4. Actuator selection
Which mirror combination we should use? Nic and Dan checked Gouy phase at the location of the mirrors.
That suggested that OM2 and OM3 has -70deg and +70deg with regard to the Gouy phase at OM1. Therefore
we decided to use OM1 and OM3. That means we convert 4 inputs to 6 outputs using the following ACT matrix.
| 1 0 0 0 |
| 0 0 0 0 |
| 0 1 0 0 |
ACT = | |
| 0 0 1 0 |
| 0 0 0 0 |
| 0 0 0 1 |
5. Output matrix
Now we want to set the output matrix to make the roundtrip open loop matrix diagonal.
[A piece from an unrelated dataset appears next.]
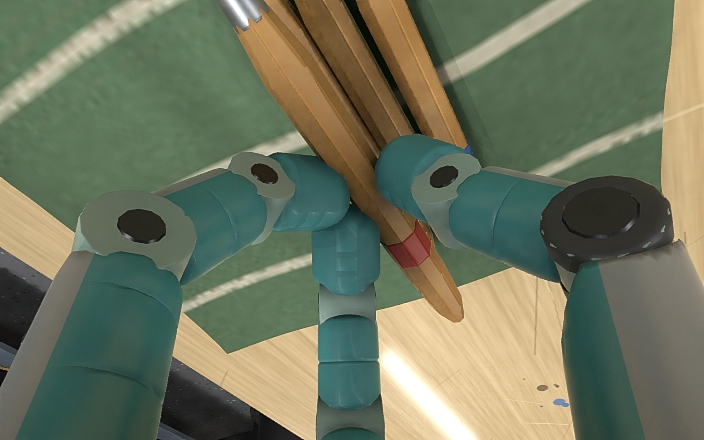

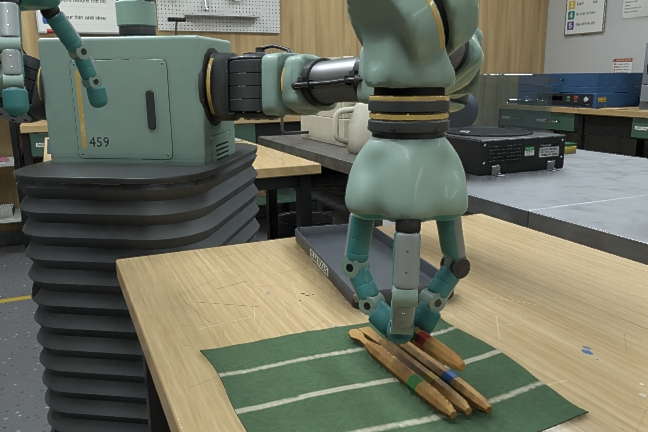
That means we want to make
IN.T.ACT.OUT = I
i.e.
OUT = Inverse(IN.T.ACT)
We want to make the actuation orthogonal in terms of the POS/ANG basis. In order to obtain the
actuation matrix, we need to take the inverse of the product of the matrix in 3. and 1.
OUT = Inverse[IN.T] =
| 0 -1019 0 410 |
| 0 - 369 0 -781 |
| -405 0 214 0 |
| -301 0 -392 0 |
The actual output matrix of the MEDM screen is a combination of ACT and OUT, that is
| 0 -1019 0 410 |
| 0 0 0 0 |
| 0 - 369 0 -781 |
ACT.OUT = | |
| -405 0 214 0 |
| 0 0 0 0 |
| -301 0 -392 0 |
6. Servo control
The servo filter did not have the slow integrator which suppresses the DC component.
An integrator below 0.1Hz was added to FM6.